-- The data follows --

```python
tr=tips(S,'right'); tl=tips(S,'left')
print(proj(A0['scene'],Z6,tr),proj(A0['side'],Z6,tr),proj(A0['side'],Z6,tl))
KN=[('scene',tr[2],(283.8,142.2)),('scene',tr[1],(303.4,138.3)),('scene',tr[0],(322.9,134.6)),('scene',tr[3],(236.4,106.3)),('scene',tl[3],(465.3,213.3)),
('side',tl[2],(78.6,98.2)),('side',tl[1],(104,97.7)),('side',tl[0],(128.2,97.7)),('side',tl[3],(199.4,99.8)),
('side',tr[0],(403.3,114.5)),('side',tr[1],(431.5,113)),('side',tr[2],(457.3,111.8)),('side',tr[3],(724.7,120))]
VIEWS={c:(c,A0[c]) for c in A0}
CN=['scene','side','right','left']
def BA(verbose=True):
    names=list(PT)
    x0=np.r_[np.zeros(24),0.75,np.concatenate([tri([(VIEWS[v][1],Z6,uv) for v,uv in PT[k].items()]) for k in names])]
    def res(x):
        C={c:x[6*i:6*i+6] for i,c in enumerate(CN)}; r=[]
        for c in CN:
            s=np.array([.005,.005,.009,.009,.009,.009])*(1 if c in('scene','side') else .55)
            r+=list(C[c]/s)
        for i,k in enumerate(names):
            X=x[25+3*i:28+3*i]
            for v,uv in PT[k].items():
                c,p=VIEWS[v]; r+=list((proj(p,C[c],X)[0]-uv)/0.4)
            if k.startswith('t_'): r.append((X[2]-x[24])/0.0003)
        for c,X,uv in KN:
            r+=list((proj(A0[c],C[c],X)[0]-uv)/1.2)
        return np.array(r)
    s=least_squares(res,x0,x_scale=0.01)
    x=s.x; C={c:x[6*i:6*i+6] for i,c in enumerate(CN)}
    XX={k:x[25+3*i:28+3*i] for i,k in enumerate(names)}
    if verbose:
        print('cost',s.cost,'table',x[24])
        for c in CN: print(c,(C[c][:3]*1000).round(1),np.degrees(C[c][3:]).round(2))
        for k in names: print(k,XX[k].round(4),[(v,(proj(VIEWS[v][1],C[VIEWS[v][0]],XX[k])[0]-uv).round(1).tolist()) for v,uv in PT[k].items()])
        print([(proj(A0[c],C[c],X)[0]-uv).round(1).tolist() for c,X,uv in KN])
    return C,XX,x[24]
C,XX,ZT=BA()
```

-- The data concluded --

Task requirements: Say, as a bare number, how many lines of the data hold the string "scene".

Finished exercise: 4